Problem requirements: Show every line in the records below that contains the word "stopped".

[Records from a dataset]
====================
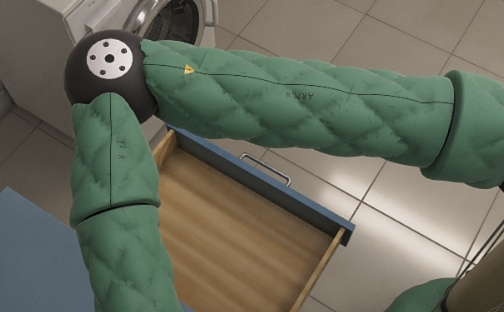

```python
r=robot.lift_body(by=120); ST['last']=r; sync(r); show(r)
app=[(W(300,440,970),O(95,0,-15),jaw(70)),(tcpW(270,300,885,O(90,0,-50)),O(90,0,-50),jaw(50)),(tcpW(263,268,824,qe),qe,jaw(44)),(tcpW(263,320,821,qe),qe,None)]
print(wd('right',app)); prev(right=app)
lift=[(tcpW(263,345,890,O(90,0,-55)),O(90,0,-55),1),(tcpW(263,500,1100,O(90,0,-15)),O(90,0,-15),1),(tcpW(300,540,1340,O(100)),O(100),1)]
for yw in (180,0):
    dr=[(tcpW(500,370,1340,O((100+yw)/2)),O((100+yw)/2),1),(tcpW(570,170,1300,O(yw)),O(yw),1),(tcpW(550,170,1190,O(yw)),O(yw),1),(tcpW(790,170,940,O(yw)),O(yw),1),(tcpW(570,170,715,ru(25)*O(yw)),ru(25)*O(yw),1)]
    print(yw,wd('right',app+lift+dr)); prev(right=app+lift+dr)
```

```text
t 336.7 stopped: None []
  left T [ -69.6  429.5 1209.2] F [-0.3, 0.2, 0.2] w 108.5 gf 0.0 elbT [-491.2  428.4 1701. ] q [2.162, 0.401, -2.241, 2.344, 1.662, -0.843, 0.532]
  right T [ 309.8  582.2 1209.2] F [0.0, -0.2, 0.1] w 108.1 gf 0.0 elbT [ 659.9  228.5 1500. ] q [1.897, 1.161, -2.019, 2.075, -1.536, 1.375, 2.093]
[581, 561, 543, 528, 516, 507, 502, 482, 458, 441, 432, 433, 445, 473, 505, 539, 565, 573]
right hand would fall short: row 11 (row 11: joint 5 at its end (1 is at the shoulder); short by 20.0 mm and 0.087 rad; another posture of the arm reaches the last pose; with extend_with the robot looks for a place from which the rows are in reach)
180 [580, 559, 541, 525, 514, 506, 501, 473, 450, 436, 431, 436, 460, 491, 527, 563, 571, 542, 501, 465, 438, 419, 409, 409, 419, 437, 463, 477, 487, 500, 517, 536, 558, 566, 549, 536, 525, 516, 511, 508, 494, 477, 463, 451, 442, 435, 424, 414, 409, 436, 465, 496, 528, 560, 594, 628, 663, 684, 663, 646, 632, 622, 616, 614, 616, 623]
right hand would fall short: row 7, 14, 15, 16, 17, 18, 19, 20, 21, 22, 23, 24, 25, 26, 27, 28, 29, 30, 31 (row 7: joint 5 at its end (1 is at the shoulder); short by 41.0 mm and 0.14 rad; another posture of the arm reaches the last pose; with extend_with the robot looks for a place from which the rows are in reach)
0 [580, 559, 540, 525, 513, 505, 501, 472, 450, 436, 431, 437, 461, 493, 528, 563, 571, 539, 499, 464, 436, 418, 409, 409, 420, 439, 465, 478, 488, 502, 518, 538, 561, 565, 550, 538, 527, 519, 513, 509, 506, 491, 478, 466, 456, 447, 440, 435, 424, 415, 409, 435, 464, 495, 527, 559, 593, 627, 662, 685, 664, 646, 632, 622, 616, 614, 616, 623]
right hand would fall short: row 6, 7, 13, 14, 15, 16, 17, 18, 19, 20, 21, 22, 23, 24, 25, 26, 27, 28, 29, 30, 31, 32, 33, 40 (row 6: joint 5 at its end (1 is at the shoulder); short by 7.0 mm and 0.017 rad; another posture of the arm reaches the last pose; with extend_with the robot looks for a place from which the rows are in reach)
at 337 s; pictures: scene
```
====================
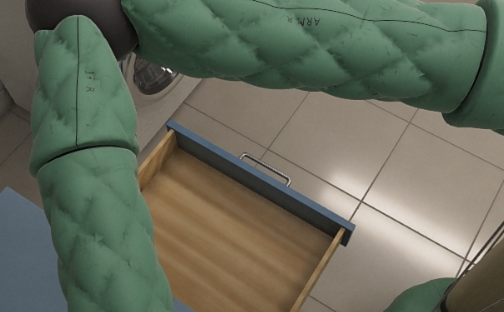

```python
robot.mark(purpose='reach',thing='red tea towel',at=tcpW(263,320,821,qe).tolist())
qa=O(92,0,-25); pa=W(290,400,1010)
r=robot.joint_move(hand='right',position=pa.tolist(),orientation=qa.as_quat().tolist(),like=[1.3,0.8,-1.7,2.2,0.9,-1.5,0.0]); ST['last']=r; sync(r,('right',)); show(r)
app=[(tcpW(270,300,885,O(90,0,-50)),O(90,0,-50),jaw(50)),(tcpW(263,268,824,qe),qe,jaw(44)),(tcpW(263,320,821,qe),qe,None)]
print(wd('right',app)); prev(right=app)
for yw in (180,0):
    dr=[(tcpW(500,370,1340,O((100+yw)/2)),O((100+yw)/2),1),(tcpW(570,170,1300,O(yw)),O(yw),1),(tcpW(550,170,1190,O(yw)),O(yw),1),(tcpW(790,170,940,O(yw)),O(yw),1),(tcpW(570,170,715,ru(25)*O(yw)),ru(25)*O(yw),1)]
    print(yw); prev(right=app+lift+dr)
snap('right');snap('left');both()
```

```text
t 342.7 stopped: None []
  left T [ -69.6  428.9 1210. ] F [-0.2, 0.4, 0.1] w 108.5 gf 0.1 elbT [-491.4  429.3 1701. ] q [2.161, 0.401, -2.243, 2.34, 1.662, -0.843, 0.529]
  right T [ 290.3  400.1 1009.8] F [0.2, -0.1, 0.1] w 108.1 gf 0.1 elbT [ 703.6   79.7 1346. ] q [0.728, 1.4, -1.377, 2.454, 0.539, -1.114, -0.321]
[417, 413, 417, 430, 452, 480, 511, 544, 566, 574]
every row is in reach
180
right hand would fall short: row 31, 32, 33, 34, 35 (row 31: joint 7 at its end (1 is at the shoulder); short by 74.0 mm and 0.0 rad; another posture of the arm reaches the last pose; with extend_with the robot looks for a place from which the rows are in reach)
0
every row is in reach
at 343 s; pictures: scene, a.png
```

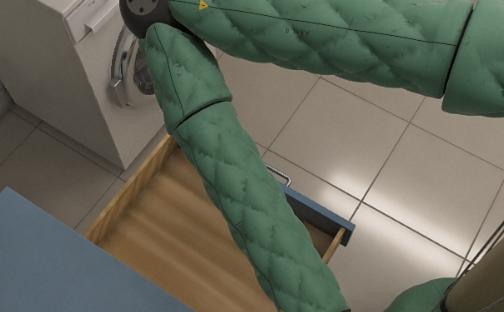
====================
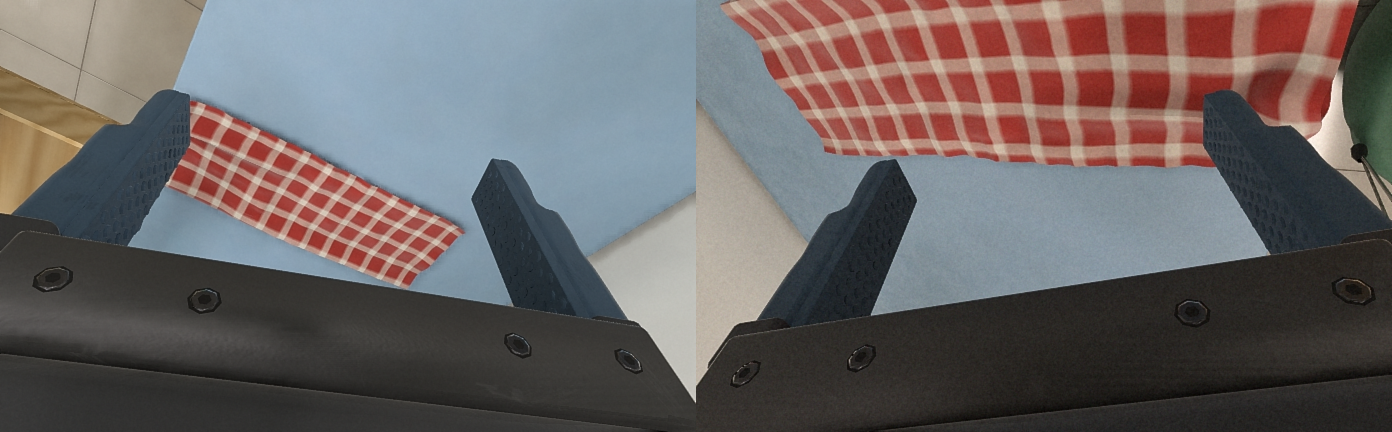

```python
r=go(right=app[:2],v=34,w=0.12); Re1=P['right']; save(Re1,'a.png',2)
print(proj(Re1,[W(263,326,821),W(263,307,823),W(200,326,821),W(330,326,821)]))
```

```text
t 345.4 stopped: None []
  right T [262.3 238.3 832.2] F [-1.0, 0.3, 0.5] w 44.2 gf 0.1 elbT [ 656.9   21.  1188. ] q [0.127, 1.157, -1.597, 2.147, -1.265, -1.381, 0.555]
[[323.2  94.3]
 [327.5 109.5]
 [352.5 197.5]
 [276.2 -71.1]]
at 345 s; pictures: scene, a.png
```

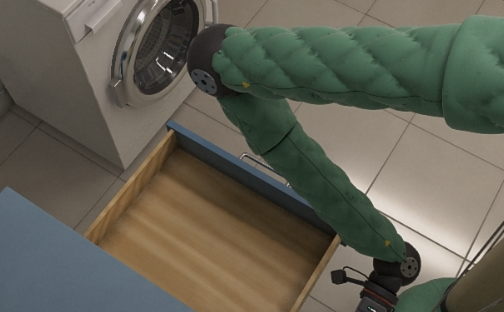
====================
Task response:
t 336.7 stopped: None []
t 342.7 stopped: None []
t 345.4 stopped: None []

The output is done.